Leros, 1943: la vera storia dell’isola di “Mediterraneo” raccontata in un libro
L’astigiano che fuggì in bicicletta dai Balcani e divenne capo partigiano ad Alba. L’alessandrino esperto in munizioni che scappò in Turchia in barca a remi, fu internato ad Aleppo e poi tornò in Italia per combattere per la liberazione del Paese. La ragazza greca che, sposato un biellese, si travestì da marinaio e si finse uomo per seguirlo nel lager. Sono solo alcune delle storie che hanno come elemento comune Leros. Una delle isole dell’arcipelago del Dodecaneso, dal 1912 alla fine della II Guerra mondiale «colonia bianca» dell’Italia che ispirò il film “ Mediterraneo” di Gabriele Salvatore con Diego Abatantuono, fra gli altri e vincitore del premio Oscar per miglior film straniero . Dal settembre 1943 l’isola, dove sorgeva una delle più grandi basi della Marina italiana, venne bombardata dalla Luftwaffe e poi attaccata. «Per le forze armate italiane si trattò del più lungo episodio di resistenza contro i nazisti - commenta l’alessandrino Andrea Villa, 42 anni, che si occupa di storia contemporanea all’Università di Parma -. Dopo la resa definitiva, migliaia di nostri militari furono deportati ad Atene su vecchie «carrette del mare» e da lì in treno verso i campi di concentramento. Numerose di quelle navi affondarono per le tempeste o le mine, trascinando in fondo al mare circa 15.000 italiani».

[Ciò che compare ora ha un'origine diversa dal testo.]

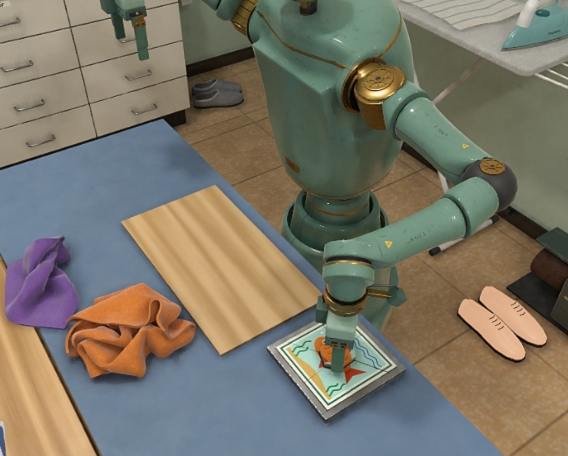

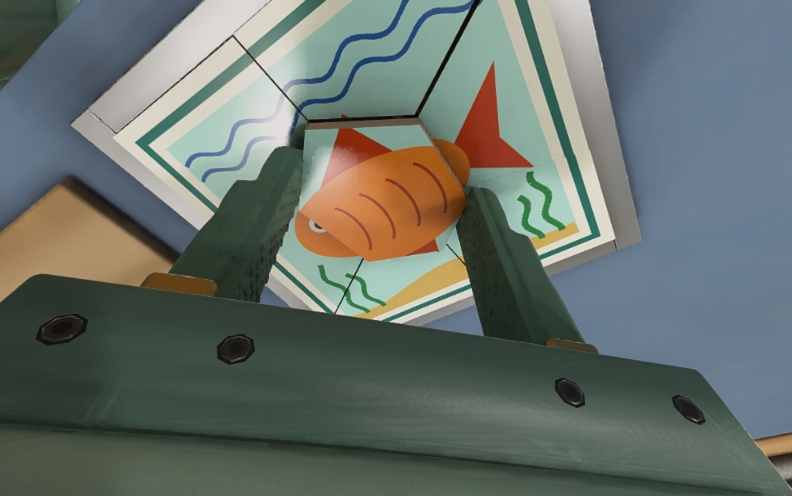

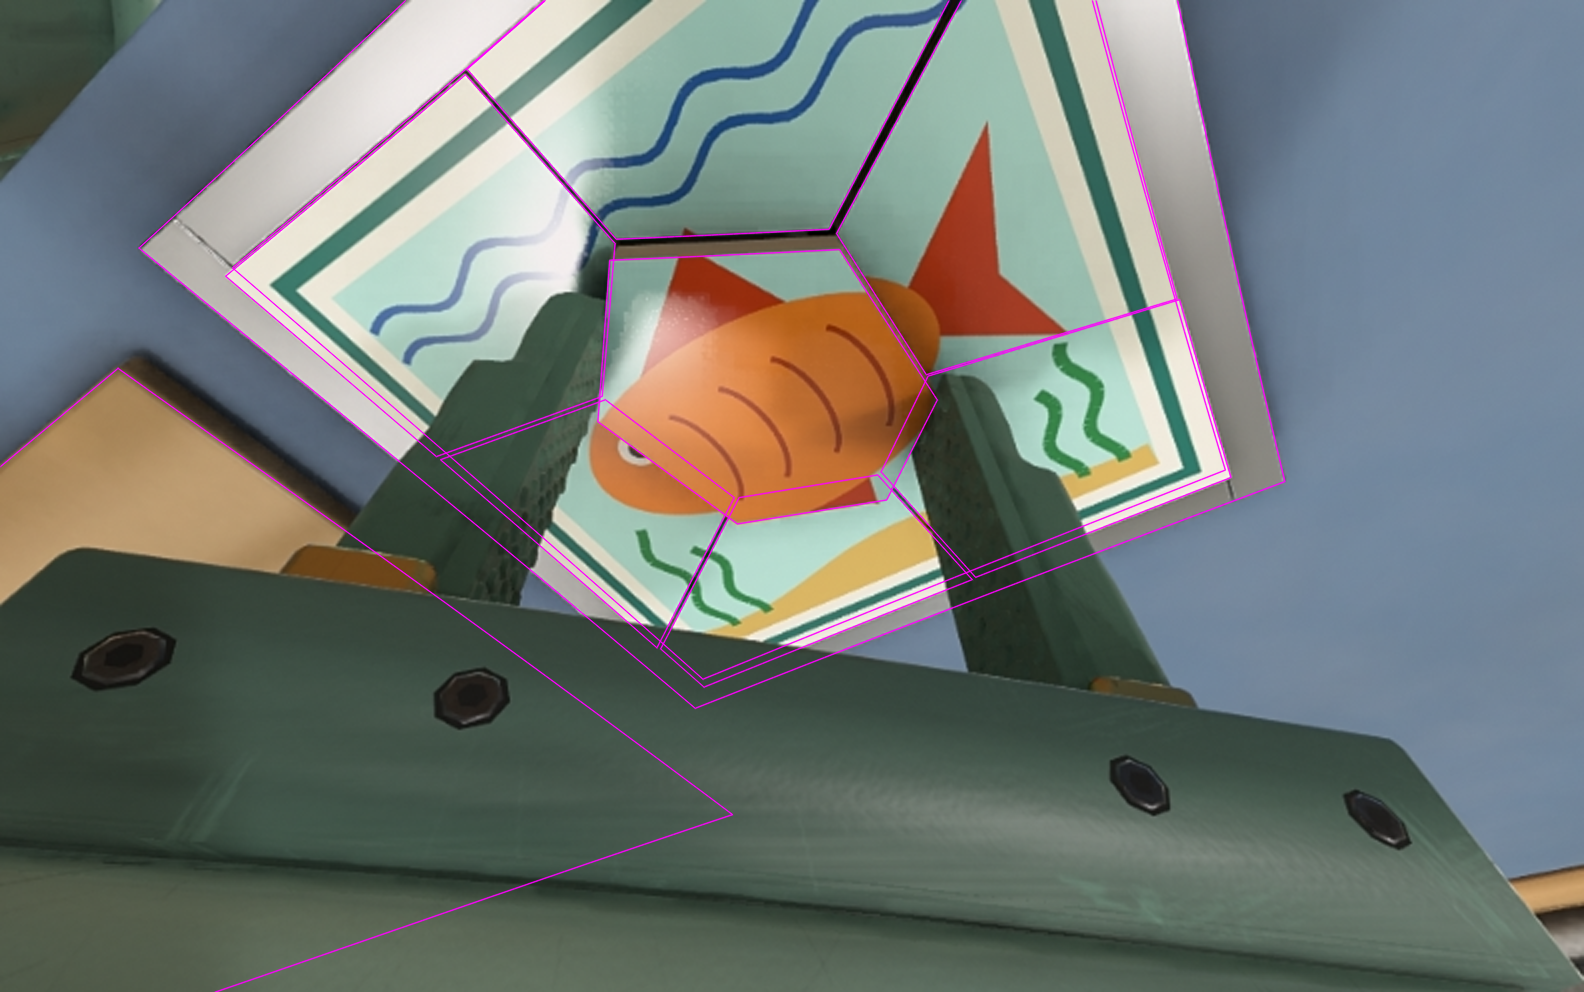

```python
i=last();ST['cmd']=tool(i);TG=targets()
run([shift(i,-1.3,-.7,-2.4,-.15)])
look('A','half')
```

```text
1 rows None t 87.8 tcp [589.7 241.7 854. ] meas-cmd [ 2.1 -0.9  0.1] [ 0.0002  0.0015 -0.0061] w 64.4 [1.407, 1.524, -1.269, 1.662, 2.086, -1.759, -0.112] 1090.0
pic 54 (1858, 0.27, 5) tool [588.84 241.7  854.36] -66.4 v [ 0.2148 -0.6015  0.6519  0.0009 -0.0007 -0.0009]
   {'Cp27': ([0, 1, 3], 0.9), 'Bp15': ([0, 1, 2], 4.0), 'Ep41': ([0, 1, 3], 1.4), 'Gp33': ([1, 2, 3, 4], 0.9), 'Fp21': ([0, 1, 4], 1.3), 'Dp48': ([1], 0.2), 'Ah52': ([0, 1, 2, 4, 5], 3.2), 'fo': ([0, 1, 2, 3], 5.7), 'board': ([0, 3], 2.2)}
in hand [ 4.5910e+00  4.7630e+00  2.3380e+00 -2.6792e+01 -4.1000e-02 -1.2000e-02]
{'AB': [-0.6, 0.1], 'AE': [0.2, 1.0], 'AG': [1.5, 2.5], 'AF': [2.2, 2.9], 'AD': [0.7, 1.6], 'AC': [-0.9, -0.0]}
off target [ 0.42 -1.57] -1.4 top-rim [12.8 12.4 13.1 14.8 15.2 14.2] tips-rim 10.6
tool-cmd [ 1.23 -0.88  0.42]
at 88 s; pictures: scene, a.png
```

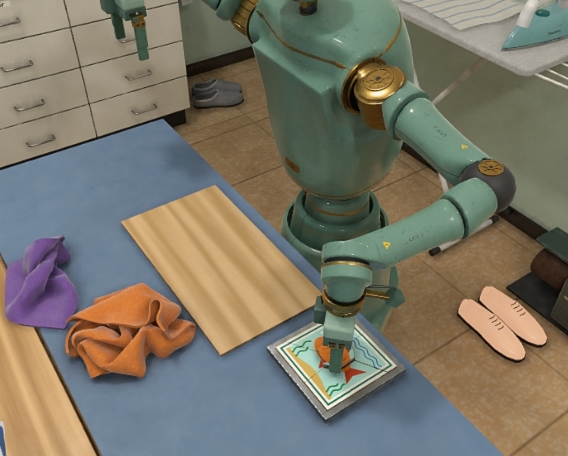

Proprio sui militari (tanti i piemontesi) di Leros si è concentrato Villa, che ha dedicato loro un libro (Nelle isole del sole. Gli italiani nel Dodecaneso dall’occupazione al rimpatrio, edizioni Seb. 27).

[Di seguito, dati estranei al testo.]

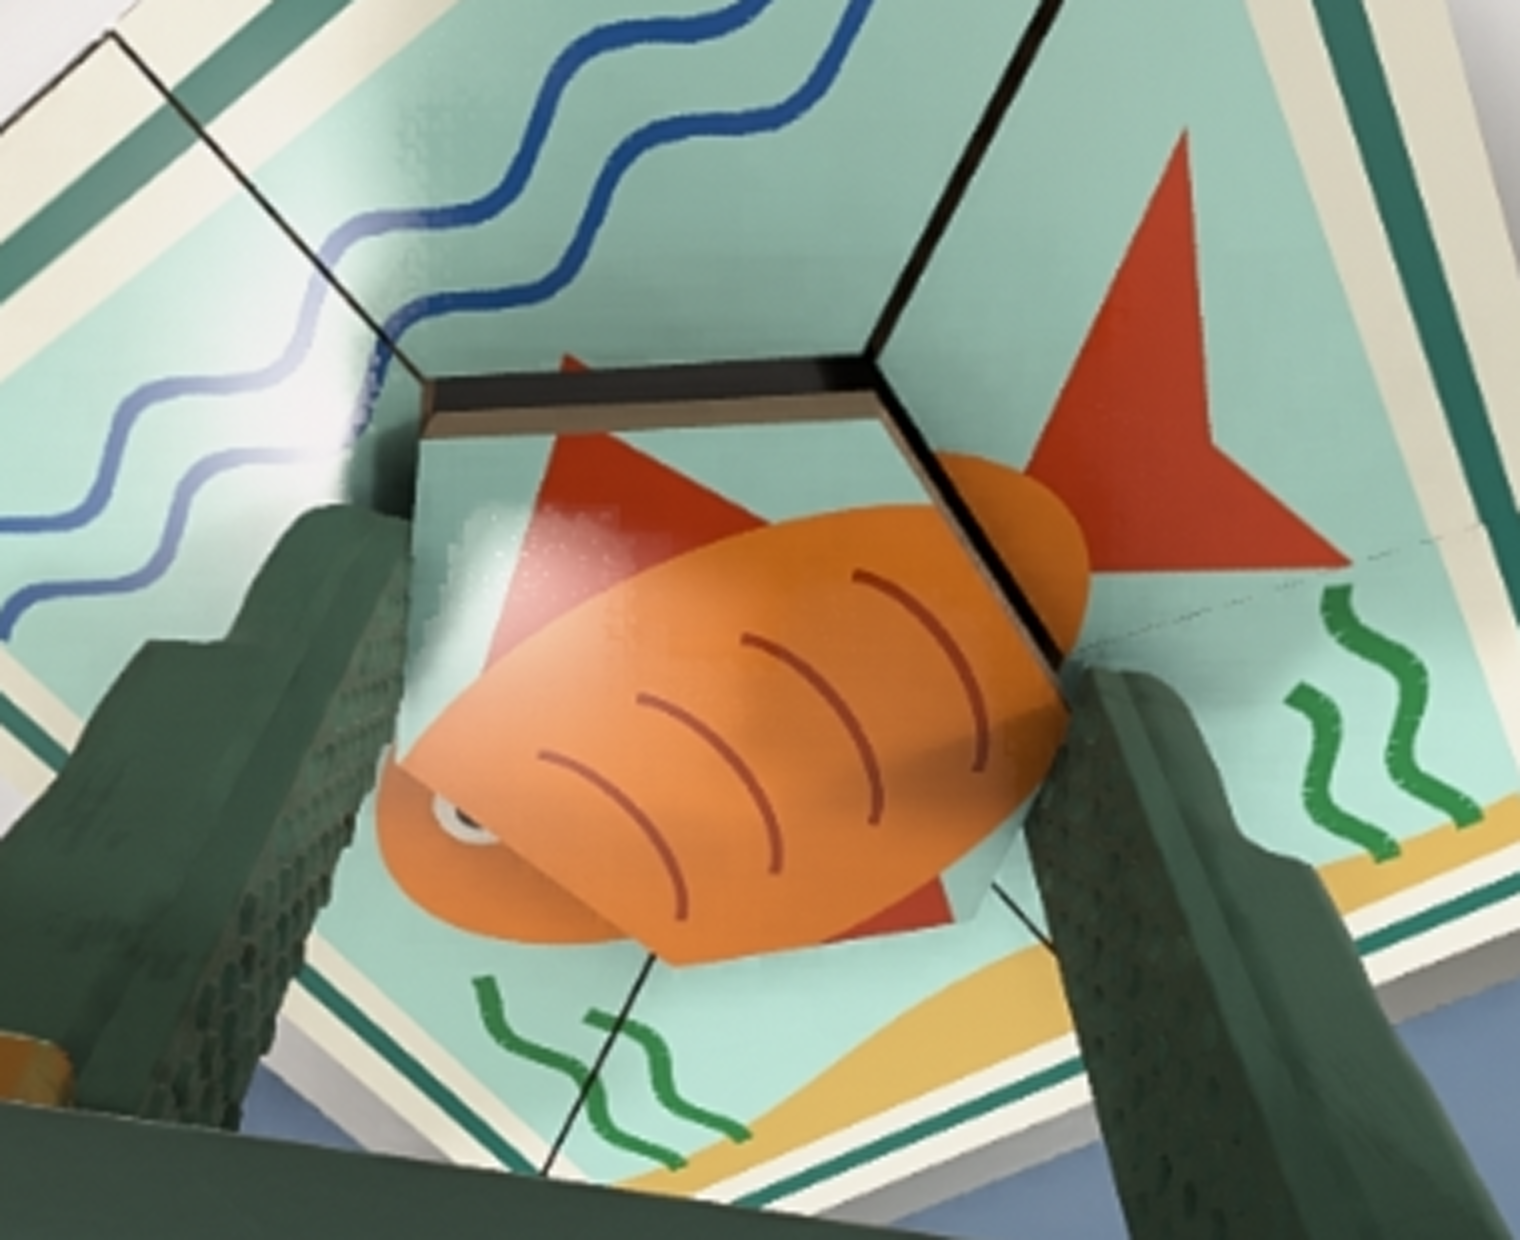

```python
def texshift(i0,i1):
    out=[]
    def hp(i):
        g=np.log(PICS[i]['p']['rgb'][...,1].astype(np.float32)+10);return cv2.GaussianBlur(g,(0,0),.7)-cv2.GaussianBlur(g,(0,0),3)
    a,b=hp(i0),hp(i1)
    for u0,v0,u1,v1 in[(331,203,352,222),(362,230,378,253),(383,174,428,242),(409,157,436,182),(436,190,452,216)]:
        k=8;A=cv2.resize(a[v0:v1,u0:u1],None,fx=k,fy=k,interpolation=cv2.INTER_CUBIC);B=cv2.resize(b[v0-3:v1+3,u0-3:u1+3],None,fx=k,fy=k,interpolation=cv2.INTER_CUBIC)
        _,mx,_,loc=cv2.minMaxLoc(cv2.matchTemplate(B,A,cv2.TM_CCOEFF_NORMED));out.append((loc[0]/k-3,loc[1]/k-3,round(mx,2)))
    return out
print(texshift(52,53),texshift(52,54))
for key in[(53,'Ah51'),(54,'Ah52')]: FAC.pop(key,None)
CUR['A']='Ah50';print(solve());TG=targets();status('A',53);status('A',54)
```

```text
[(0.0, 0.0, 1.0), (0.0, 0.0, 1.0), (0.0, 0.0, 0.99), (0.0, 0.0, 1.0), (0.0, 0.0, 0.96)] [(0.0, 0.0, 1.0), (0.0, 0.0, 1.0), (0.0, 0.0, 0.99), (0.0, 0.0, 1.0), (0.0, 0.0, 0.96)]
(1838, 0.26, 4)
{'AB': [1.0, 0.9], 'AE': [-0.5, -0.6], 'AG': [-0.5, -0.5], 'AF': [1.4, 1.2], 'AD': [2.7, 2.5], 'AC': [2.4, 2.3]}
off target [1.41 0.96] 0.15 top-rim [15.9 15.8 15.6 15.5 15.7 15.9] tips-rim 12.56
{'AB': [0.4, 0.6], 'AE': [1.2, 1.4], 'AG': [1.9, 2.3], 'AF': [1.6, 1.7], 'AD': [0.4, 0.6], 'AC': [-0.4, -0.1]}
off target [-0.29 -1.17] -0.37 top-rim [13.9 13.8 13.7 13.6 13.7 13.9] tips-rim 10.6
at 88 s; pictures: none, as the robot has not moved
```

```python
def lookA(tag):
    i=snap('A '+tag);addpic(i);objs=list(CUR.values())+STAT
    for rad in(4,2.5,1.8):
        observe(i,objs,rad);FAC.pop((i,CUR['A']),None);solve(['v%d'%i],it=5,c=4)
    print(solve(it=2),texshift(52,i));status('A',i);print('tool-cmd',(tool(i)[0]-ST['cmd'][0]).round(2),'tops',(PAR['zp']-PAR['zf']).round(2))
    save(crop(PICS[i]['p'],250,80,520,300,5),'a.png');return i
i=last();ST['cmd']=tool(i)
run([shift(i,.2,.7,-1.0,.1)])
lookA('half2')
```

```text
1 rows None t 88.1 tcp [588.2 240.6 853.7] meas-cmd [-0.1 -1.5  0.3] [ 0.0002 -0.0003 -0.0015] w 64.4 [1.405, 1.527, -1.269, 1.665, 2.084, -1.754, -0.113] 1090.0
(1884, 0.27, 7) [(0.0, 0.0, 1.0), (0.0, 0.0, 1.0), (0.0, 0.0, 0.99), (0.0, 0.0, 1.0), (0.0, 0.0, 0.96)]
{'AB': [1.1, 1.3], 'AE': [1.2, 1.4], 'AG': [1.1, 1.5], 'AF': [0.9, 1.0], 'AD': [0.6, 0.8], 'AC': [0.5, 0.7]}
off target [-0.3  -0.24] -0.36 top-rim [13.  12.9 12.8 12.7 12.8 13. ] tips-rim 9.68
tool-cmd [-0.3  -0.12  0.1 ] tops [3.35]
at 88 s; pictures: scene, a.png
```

Così dalle nebbie della Storia emergono figure emblematiche. Come quella di Flavio Villa, alessandrino, arruolato in Marina nel 1940, in quanto operaio di una ditta che produceva munizioni e pezzi di ricambio per navi. «È da lui che sono partito. Era mio nonno: vide per la prima volta il mare a La Spezia. Imparò a nuotare a Leros. Dopo l’8 settembre 1943 partecipò ai 52 giorni di resistenza. Poi fuggì in barca a remi in Turchia e da lì fu trasportato dagli inglesi in un campo di concentramento ad Aleppo. Nel 1944, dopo lo sbarco alleato nel Meridione, tornò a Taranto e combatté per la liberazione d’Italia. Non è mai tornato a Leros, ma ha sempre cercato di piantare nel suo orto, nei pressi di Alessandria, le piante e i fiori tipici del Dodecaneso».
Poi ci sono Calliope Controiannis, greca, e Italo Acervo, di Candelo, in servizio alla base sommergibili di Portolago. «Si sposarono nel 1941 - racconta Andrea Villa -. Caduta Leros, pur di stare accanto al marito, Calliope si fece radere i capelli, indossò una divisa da marinaio e si consegnò ai tedeschi che, senza accorgersi dello stratagemma, la deportarono in Germania insieme a Italo».
Un’altra storia è quella di Piero Balbo, astigiano, anche lui in servizio nella base navale di Leros. «Dopo l’8 settembre, si sottrasse alla cattura e raggiunse con varie peripezie i Balcani. Per qualche settimana combatté con i partigiani slavi, poi rubò una bicicletta e pedalando tornò ad Alba. Qui divenne uno dei più importanti capi dei partigiani autonomi delle Langhe. Beppe Fenoglio ne ha fatto uno dei personaggi del Partigiano Johnny, dandogli il nome di battaglia di “Comandante Nord”».